Raid proves immigration woes are real



By JACK Z. SMITH
McCLATCHY NEWSPAPERS
A month ago, federal agents raided meatpacking plants in six states, detaining 1,282 workers in a crackdown on illegal immigration. The raids were conducted in conjunction with an investigation into identity theft by illegal immigrants, including the use of Social Security numbers of U.S. citizens to get jobs.
The raids at six Swift & amp; Co. plants in Texas, Colorado, Utah, Nebraska, Iowa and Minnesota highlighted just how sadly dysfunctional our immigration system is, the harmful consequences of that dysfunctionality and how badly we need comprehensive and compassionate immigration reform.
The raids were justified. Immigration and Customs Enforcement officials simply were enforcing federal law barring employers from hiring illegal immigrants.
The United States has experienced widespread illegal immigration in the past two decades, in part because of minimal workplace enforcement of the Immigration Reform and Control Act of 1986.
Although the Swift raids were warranted, it's nevertheless sad to ponder the consequences for arrested workers and their families. The workers not only lost their jobs, but they also face likely deportation and perhaps an emotionally wrenching separation from their families. Many came to America only because they were desperate for work -- and we practically invited them in by failing to enforce the law effectively.
With workplace enforcement being stepped up, businesses are paying a price. Swift was faced with temporarily suspending operations at its six plants, plus an urgent need to replace arrested workers.
Our dysfunctional immigration system also hurts native-born citizens who have seen wages stagnate or decline for many modest-paying jobs, in part because many illegal immigrants will work dirt-cheap.
Only three days after the raids at Swift's plants (including its Texas Panhandle facility in Cactus), 18 ex-Swift employees who are U.S. citizens sued the company for 23 million, claiming that it conspired to depress wages by hiring illegal immigrants, The Associated Press reported. The suing employees had worked at Cactus.
Greeley, Colo.-based Swift and HM Capital Partners, the Dallas investment firm that owns it, said the lawsuit was "completely without merit." But an attorney for the 18 workers said wages had dropped from about 20 an hour when the plant opened to 12 to 13.
I've never bought the line that illegal immigrants "take only jobs that Americans don't want." Before the wave of illegal immigration, many of those "unwanted" jobs were held by native-born Americans.
Threat to citizens
The dysfunctional immigration system also poses a threat to U.S. citizens who have been paying into Social Security for years, only to learn that illegal immigrants have used their Social Security numbers to get a job or secure a loan. Some Americans who have had identities stolen have spent many painful hours trying to nullify potential problems, including damage to their credit rating if their Social Security numbers were illicitly used for loans that weren't repaid.
On Wednesday, a federal grand jury in Dallas indicted -- on felony counts of identity theft -- 53 of the 295 workers who had been arrested in the raid at Swift's Cactus plant. All 53 were charged with false representation of a Social Security number, the AP reported.

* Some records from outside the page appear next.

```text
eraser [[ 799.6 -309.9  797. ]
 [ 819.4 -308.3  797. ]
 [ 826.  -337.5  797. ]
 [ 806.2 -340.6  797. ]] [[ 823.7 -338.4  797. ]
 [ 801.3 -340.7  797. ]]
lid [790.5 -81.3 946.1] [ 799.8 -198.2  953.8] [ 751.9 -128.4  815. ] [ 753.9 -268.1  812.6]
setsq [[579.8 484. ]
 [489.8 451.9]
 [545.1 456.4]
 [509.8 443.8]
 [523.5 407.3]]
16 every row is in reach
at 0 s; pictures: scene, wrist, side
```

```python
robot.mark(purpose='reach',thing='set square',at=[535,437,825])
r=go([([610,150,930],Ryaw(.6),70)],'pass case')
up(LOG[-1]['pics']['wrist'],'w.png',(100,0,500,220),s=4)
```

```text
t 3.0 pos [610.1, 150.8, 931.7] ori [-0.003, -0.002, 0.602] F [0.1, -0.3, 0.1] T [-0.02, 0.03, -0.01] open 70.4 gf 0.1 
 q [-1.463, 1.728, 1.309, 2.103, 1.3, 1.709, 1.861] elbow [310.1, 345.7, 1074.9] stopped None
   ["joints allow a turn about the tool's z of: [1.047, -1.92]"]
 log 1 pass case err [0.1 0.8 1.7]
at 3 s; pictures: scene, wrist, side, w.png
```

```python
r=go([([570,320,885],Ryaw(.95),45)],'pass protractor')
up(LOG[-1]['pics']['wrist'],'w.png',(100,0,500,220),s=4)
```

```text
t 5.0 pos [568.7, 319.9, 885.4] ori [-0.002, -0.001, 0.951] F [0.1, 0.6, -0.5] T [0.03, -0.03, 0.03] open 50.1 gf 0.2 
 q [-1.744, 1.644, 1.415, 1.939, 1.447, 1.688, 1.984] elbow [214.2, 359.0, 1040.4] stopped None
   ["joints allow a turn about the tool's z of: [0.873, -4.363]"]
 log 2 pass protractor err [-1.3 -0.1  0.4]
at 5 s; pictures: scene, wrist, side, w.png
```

As a practical matter, illegal immigration has had both positive and negative effects. Cheap immigrant labor has lowered prices to consumers for everything from restaurant meals to roof repairs. But illegal immigration also has substantially increased taxpayers' costs for public schools, healthcare, immigration enforcement and other government expenditures.
Congress should adopt comprehensive immigration reform that will increase legal immigration to ensure an adequate supply of workers and curb illegal immigration to minimize the various ills associated with it.
Many illegal immigrants who have been in America for a substantial time and proven themselves worthy should have a chance to remain here and attain citizenship, provided they meet certain requirements that could include paying fines.
For those Americans who still don't see the need for comprehensive and compassionate immigration reform, the Swift raids illustrate in multiple ways the harmful aspects of the current dysfunctional U.S. immigration system.
Jack Z. Smith is an editorial writer for the Fort Worth Star-Telegram. Distributed by McClatchy-Tribune Information Services.